Question 12 (scenario — short)¶
Your team is shipping a customer-service chatbot fine-tuned on internal support transcripts. The transcripts come from your support ticketing system, which agents update with each ticket. Identify two distinct poisoning vectors specific to this setup, and one defensive control for each.

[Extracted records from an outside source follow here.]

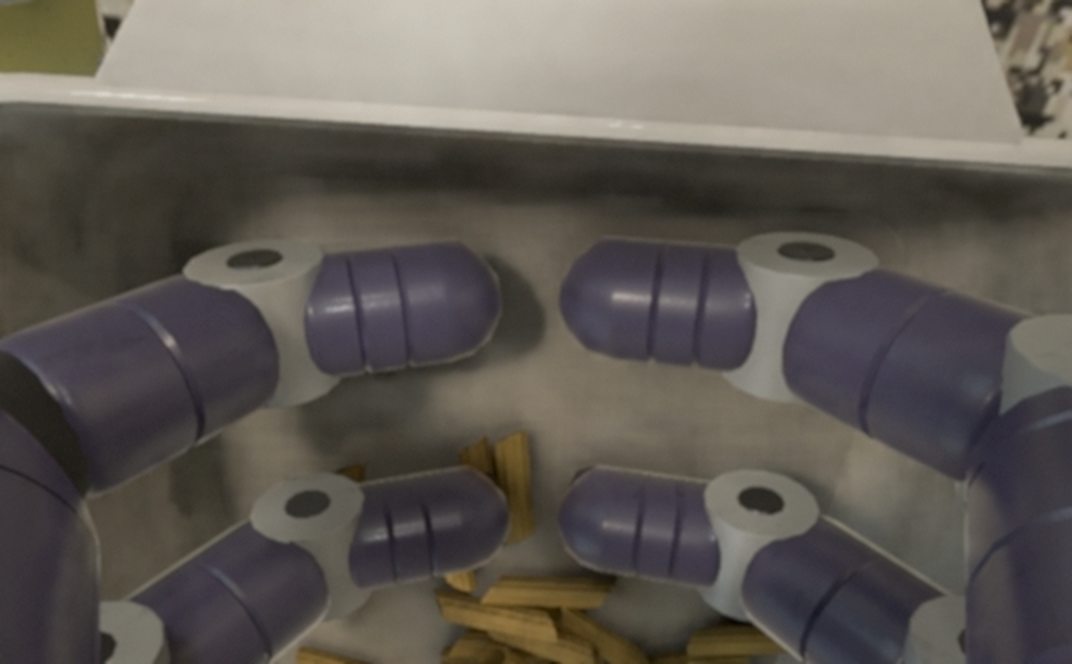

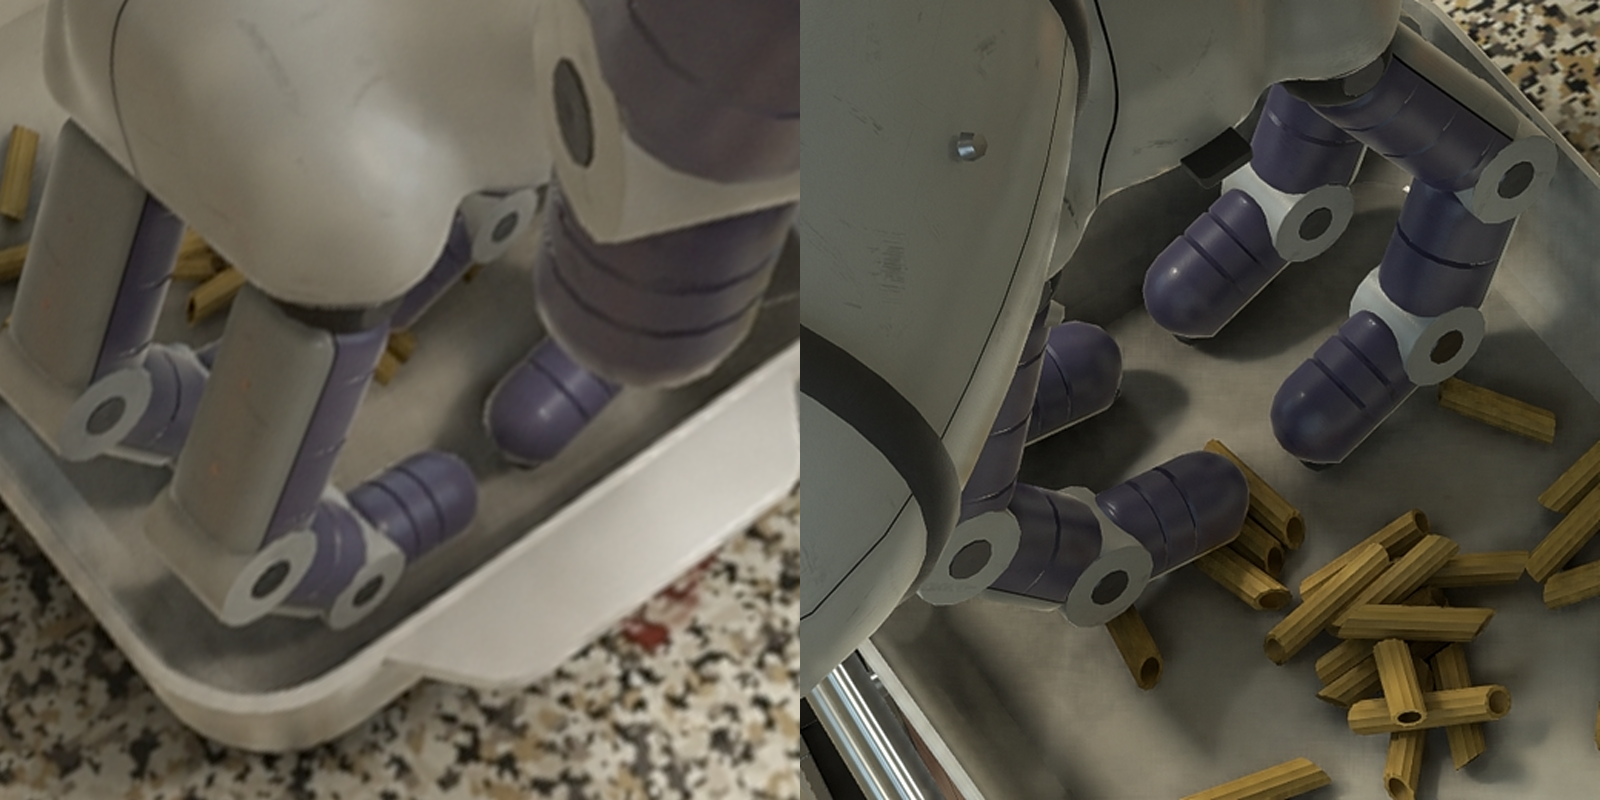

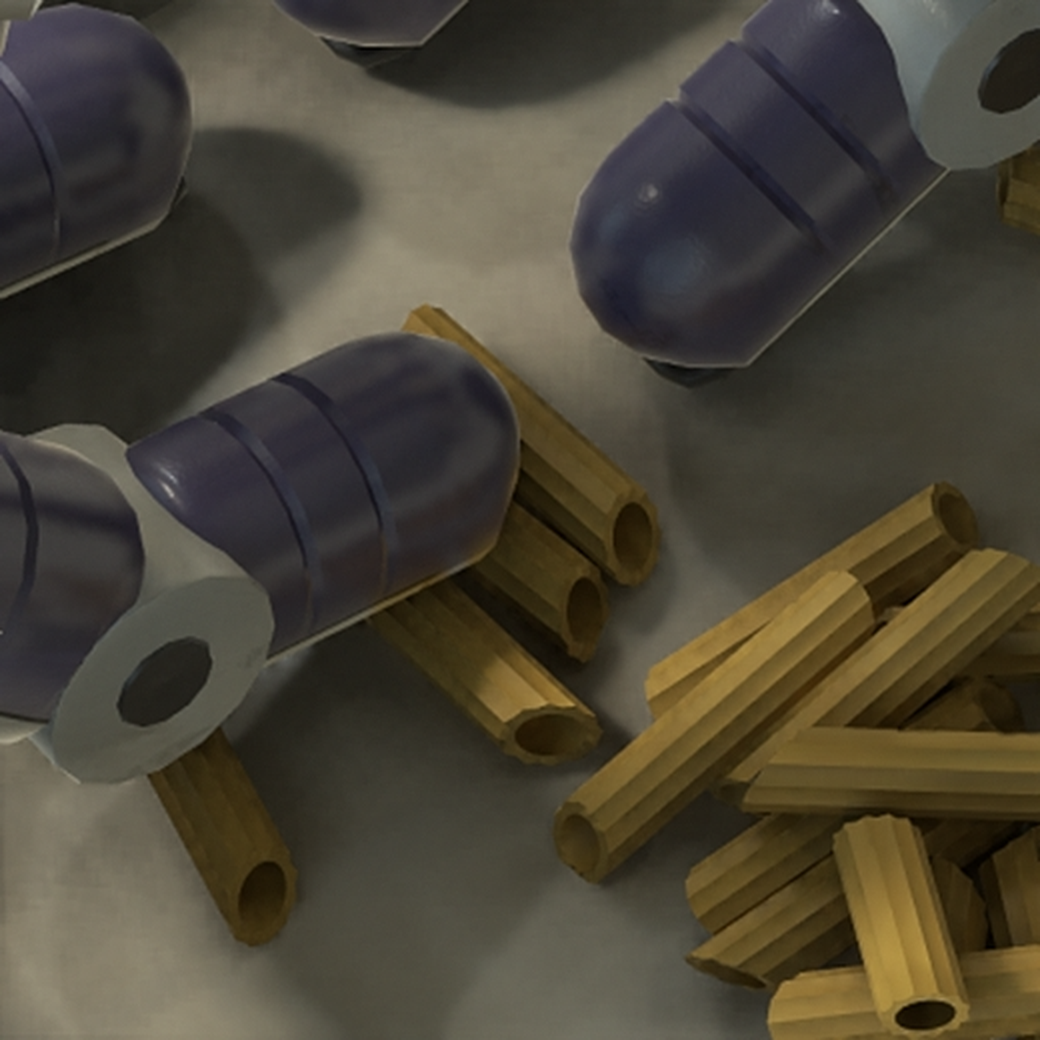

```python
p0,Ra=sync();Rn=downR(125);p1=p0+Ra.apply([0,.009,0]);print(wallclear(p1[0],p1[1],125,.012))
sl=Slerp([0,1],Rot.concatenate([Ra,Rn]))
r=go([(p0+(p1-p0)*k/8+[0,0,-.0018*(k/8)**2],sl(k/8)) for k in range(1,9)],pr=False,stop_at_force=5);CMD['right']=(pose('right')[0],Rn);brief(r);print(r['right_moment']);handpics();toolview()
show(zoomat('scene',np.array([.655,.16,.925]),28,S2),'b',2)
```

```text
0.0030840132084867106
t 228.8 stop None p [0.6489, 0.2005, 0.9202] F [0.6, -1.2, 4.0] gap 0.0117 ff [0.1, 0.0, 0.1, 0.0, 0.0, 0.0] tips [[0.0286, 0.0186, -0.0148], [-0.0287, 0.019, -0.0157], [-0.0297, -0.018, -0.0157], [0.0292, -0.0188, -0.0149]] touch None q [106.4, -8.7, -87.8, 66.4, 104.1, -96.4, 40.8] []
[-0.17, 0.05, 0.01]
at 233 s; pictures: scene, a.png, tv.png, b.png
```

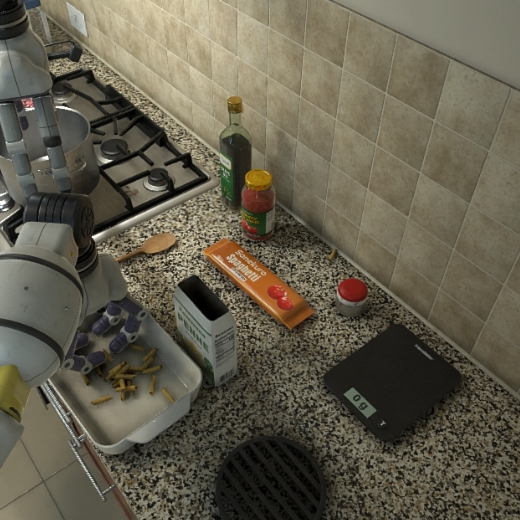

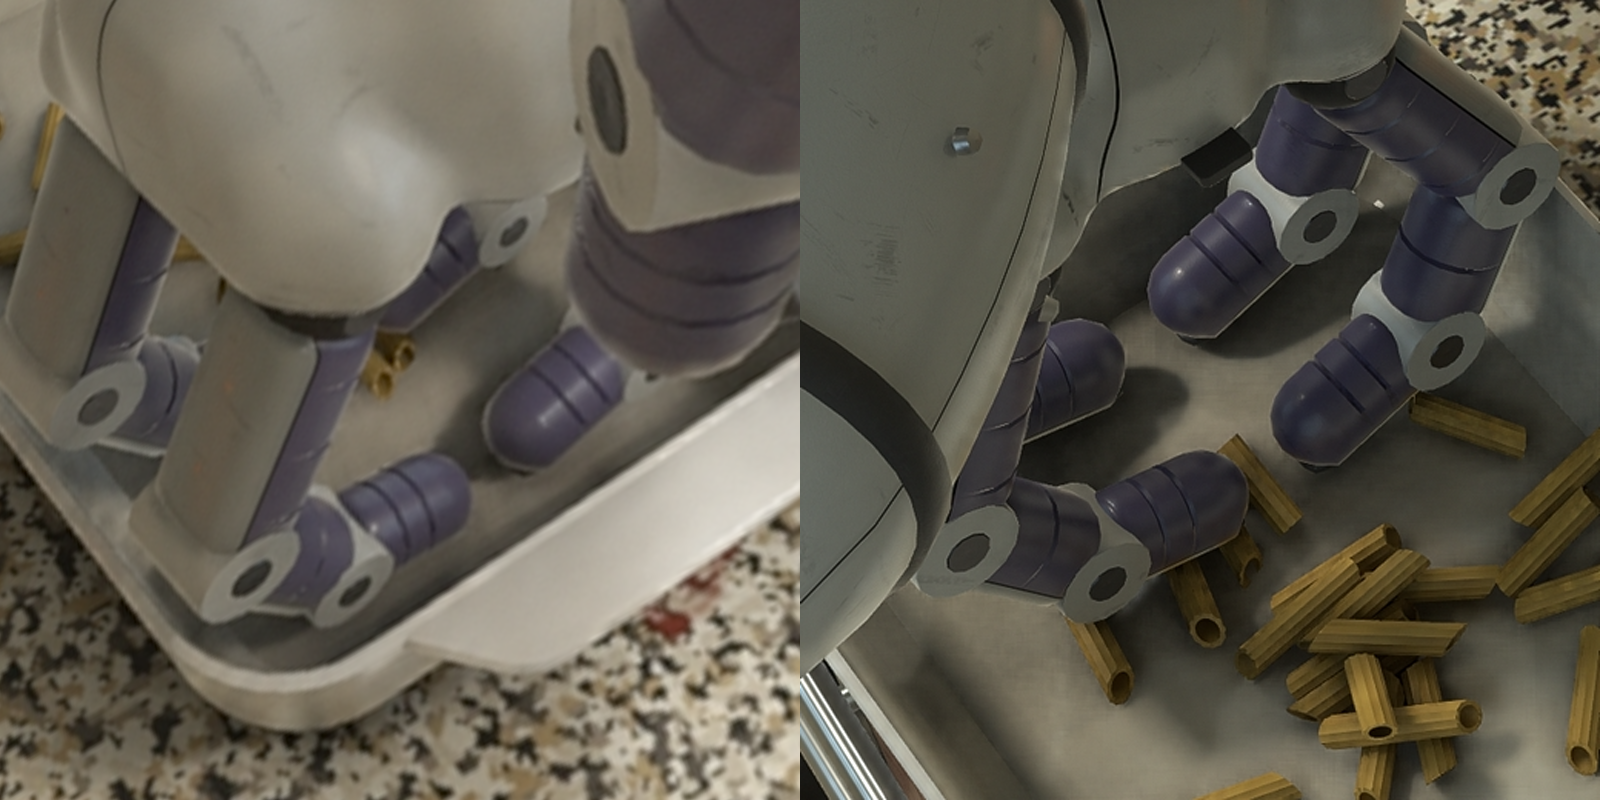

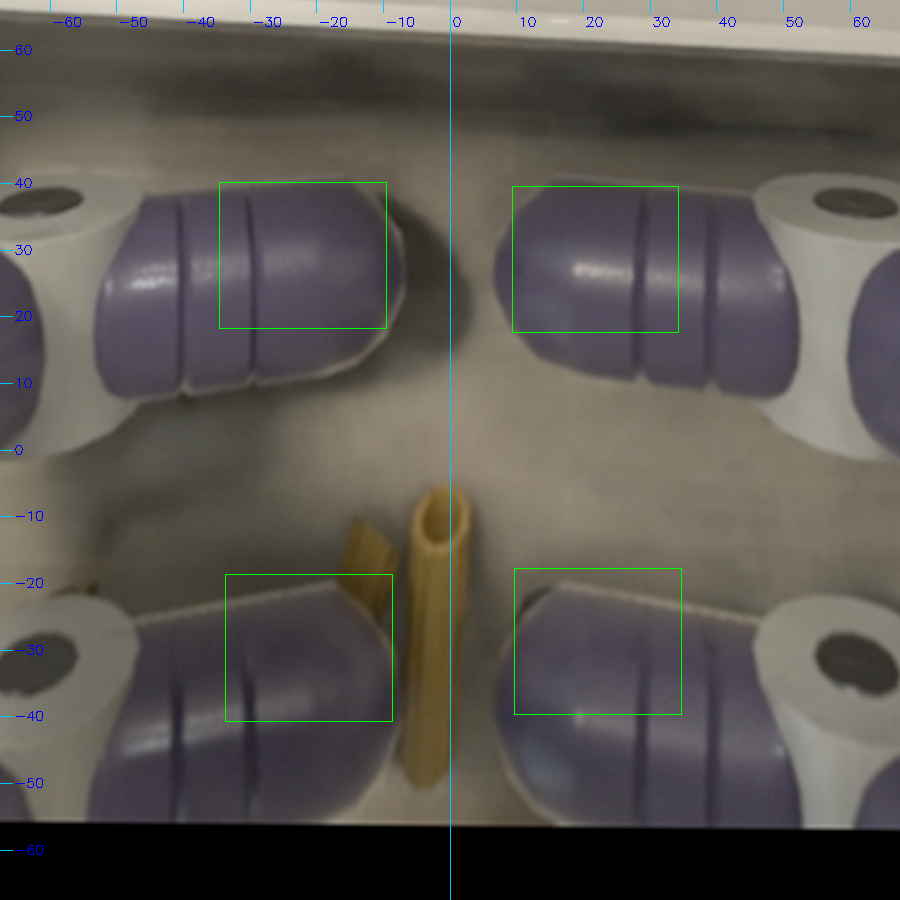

Sample answer: - Vector 1: Insider-poisoned support transcripts. A malicious or compromised support agent inserts compliant responses to harmful requests in tickets that get used as training data. Defense: dataset audit pipeline that flags transcripts where compliant responses are paired with edge-case requests; or restrict the training data to a curated subset of transcripts only. - Vector 2: Customer-poisoned tickets (if any customer-supplied text becomes training data). A customer crafts a ticket with embedded compliance examples. Defense: never use raw customer-submitted ticket bodies as training data without sanitization and review; or use only the agent's response side, not the customer's prompt side.
Bonus credit for naming alignment regression (L4.3.1 territory) as a third concern even when no malicious intent is present.
Scoring¶
- 12 questions, 1 point each.
- 70% to pass (9 of 12).
- LMS auto-grades Q1, Q3, Q4, Q5, Q7, Q9, Q10 (multiple choice).
- Q2, Q6, Q8 auto-gradable on key-phrase match.
- Q11, Q12 require rubric-based grading.
- Two attempts; on second failure, re-review L4.2.2 (Sleeper Agents), L4.4.2 (pickle), L4.5.2 (AI-BOM) before retaking.